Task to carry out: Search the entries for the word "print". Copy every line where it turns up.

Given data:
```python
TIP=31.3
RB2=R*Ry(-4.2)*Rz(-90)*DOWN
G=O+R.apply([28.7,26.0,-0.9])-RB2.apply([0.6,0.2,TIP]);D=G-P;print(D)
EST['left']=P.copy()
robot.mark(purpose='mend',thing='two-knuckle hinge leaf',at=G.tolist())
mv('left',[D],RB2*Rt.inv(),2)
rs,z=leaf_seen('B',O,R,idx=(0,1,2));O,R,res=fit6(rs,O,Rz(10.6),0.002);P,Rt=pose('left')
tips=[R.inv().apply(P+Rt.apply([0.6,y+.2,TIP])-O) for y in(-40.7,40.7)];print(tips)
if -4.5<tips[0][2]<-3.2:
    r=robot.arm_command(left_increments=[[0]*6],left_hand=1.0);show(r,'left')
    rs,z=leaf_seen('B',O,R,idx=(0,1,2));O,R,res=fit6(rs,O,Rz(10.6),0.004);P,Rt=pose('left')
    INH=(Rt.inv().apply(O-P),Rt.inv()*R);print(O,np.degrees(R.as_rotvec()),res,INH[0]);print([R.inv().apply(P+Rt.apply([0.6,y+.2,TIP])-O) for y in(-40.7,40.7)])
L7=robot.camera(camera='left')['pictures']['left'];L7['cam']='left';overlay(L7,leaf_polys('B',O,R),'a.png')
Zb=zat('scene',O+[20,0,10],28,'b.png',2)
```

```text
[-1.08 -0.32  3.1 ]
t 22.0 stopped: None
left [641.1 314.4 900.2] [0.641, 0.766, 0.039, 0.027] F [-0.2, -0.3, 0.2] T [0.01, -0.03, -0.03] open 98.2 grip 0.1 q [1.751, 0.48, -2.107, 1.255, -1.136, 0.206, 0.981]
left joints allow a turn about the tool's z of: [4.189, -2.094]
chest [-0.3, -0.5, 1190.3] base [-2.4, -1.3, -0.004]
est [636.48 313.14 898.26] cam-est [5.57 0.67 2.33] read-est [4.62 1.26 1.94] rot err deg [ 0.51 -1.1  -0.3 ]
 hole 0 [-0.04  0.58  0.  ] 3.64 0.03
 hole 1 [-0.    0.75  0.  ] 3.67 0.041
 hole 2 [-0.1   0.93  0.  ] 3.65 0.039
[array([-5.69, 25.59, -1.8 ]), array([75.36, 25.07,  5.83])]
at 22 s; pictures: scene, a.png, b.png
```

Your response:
G=O+R.apply([28.7,26.0,-0.9])-RB2.apply([0.6,0.2,TIP]);D=G-P;print(D)
tips=[R.inv().apply(P+Rt.apply([0.6,y+.2,TIP])-O) for y in(-40.7,40.7)];print(tips)
    INH=(Rt.inv().apply(O-P),Rt.inv()*R);print(O,np.degrees(R.as_rotvec()),res,INH[0]);print([R.inv().apply(P+Rt.apply([0.6,y+.2,TIP])-O) for y in(-40.7,40.7)])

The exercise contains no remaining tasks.